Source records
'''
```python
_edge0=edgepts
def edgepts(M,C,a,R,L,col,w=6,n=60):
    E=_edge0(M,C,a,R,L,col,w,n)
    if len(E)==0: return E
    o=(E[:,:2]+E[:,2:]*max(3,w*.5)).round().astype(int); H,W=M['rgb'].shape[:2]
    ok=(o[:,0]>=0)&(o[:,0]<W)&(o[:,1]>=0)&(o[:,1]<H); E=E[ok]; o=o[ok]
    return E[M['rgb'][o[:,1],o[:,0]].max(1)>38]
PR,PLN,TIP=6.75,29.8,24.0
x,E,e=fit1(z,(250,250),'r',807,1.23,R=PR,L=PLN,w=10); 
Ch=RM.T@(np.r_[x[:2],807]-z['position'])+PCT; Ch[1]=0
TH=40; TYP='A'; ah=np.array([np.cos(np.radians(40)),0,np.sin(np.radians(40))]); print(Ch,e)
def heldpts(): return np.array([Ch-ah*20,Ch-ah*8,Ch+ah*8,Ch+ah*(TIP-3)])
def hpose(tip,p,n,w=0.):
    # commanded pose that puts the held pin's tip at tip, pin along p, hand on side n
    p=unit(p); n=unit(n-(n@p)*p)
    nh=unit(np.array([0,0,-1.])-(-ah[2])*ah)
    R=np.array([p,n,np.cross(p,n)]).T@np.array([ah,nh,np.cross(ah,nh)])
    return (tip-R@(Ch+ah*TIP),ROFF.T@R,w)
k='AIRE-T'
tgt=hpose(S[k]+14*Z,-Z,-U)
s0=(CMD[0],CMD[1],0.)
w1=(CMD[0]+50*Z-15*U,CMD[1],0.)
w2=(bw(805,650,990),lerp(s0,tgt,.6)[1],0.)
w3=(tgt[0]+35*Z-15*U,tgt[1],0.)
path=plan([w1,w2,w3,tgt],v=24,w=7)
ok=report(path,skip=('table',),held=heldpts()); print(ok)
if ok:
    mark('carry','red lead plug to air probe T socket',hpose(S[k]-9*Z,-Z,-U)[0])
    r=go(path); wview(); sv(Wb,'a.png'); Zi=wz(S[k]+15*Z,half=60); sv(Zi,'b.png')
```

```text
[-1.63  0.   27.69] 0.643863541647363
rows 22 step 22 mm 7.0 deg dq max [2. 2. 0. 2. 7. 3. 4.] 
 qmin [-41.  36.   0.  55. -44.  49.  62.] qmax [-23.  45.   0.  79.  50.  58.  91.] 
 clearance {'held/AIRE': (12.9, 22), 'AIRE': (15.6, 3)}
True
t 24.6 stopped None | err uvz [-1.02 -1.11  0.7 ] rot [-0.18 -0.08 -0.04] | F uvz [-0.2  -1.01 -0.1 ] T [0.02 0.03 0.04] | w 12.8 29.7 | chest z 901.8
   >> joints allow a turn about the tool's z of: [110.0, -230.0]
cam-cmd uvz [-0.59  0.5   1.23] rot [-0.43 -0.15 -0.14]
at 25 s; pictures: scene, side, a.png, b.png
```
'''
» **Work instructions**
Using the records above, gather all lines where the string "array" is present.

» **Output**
TH=40; TYP='A'; ah=np.array([np.cos(np.radians(40)),0,np.sin(np.radians(40))]); print(Ch,e)
def heldpts(): return np.array([Ch-ah*20,Ch-ah*8,Ch+ah*8,Ch+ah*(TIP-3)])
    nh=unit(np.array([0,0,-1.])-(-ah[2])*ah)
    R=np.array([p,n,np.cross(p,n)]).T@np.array([ah,nh,np.cross(ah,nh)])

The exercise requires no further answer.